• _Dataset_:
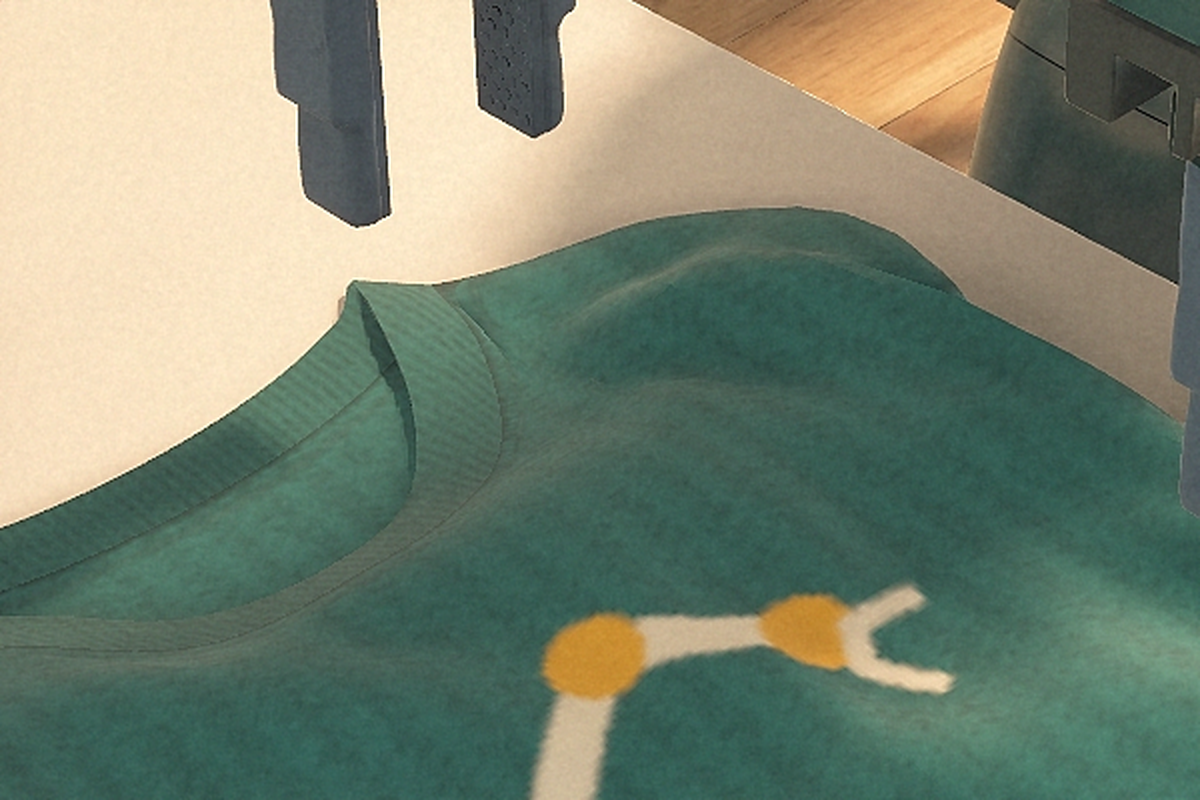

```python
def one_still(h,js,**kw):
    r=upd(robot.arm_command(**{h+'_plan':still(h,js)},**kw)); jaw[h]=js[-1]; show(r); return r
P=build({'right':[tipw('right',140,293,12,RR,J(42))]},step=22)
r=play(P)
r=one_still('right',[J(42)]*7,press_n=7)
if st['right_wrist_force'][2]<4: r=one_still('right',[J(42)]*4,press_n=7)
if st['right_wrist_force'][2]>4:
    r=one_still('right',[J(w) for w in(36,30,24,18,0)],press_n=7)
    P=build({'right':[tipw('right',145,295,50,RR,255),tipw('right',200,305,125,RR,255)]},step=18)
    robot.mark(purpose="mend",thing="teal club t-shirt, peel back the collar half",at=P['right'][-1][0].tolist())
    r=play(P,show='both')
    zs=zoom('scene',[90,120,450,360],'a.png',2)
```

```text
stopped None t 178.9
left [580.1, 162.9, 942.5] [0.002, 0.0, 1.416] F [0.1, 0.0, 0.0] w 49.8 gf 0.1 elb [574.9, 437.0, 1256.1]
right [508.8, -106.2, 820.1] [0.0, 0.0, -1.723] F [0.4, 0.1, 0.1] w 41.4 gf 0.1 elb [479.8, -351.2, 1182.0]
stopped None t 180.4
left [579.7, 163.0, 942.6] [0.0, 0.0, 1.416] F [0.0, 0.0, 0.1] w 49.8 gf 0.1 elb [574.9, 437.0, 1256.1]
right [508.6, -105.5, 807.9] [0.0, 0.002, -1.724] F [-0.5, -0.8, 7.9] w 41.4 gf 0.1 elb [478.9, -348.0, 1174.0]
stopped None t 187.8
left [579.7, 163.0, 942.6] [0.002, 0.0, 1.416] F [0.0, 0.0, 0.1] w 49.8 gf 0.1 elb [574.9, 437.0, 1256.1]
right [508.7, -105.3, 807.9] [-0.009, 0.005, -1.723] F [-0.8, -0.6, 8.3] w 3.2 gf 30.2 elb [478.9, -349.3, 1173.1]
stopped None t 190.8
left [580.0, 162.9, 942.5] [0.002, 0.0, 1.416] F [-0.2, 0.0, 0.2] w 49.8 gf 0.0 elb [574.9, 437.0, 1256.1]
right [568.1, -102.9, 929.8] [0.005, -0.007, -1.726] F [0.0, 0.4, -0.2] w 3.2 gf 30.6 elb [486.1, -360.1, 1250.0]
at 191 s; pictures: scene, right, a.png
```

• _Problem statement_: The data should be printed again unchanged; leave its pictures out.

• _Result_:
```python
def one_still(h,js,**kw):
    r=upd(robot.arm_command(**{h+'_plan':still(h,js)},**kw)); jaw[h]=js[-1]; show(r); return r
P=build({'right':[tipw('right',140,293,12,RR,J(42))]},step=22)
r=play(P)
r=one_still('right',[J(42)]*7,press_n=7)
if st['right_wrist_force'][2]<4: r=one_still('right',[J(42)]*4,press_n=7)
if st['right_wrist_force'][2]>4:
    r=one_still('right',[J(w) for w in(36,30,24,18,0)],press_n=7)
    P=build({'right':[tipw('right',145,295,50,RR,255),tipw('right',200,305,125,RR,255)]},step=18)
    robot.mark(purpose="mend",thing="teal club t-shirt, peel back the collar half",at=P['right'][-1][0].tolist())
    r=play(P,show='both')
    zs=zoom('scene',[90,120,450,360],'a.png',2)
```

```text
stopped None t 178.9
left [580.1, 162.9, 942.5] [0.002, 0.0, 1.416] F [0.1, 0.0, 0.0] w 49.8 gf 0.1 elb [574.9, 437.0, 1256.1]
right [508.8, -106.2, 820.1] [0.0, 0.0, -1.723] F [0.4, 0.1, 0.1] w 41.4 gf 0.1 elb [479.8, -351.2, 1182.0]
stopped None t 180.4
left [579.7, 163.0, 942.6] [0.0, 0.0, 1.416] F [0.0, 0.0, 0.1] w 49.8 gf 0.1 elb [574.9, 437.0, 1256.1]
right [508.6, -105.5, 807.9] [0.0, 0.002, -1.724] F [-0.5, -0.8, 7.9] w 41.4 gf 0.1 elb [478.9, -348.0, 1174.0]
stopped None t 187.8
left [579.7, 163.0, 942.6] [0.002, 0.0, 1.416] F [0.0, 0.0, 0.1] w 49.8 gf 0.1 elb [574.9, 437.0, 1256.1]
right [508.7, -105.3, 807.9] [-0.009, 0.005, -1.723] F [-0.8, -0.6, 8.3] w 3.2 gf 30.2 elb [478.9, -349.3, 1173.1]
stopped None t 190.8
left [580.0, 162.9, 942.5] [0.002, 0.0, 1.416] F [-0.2, 0.0, 0.2] w 49.8 gf 0.0 elb [574.9, 437.0, 1256.1]
right [568.1, -102.9, 929.8] [0.005, -0.007, -1.726] F [0.0, 0.4, -0.2] w 3.2 gf 30.6 elb [486.1, -360.1, 1250.0]
at 191 s; pictures: scene, right, a.png
```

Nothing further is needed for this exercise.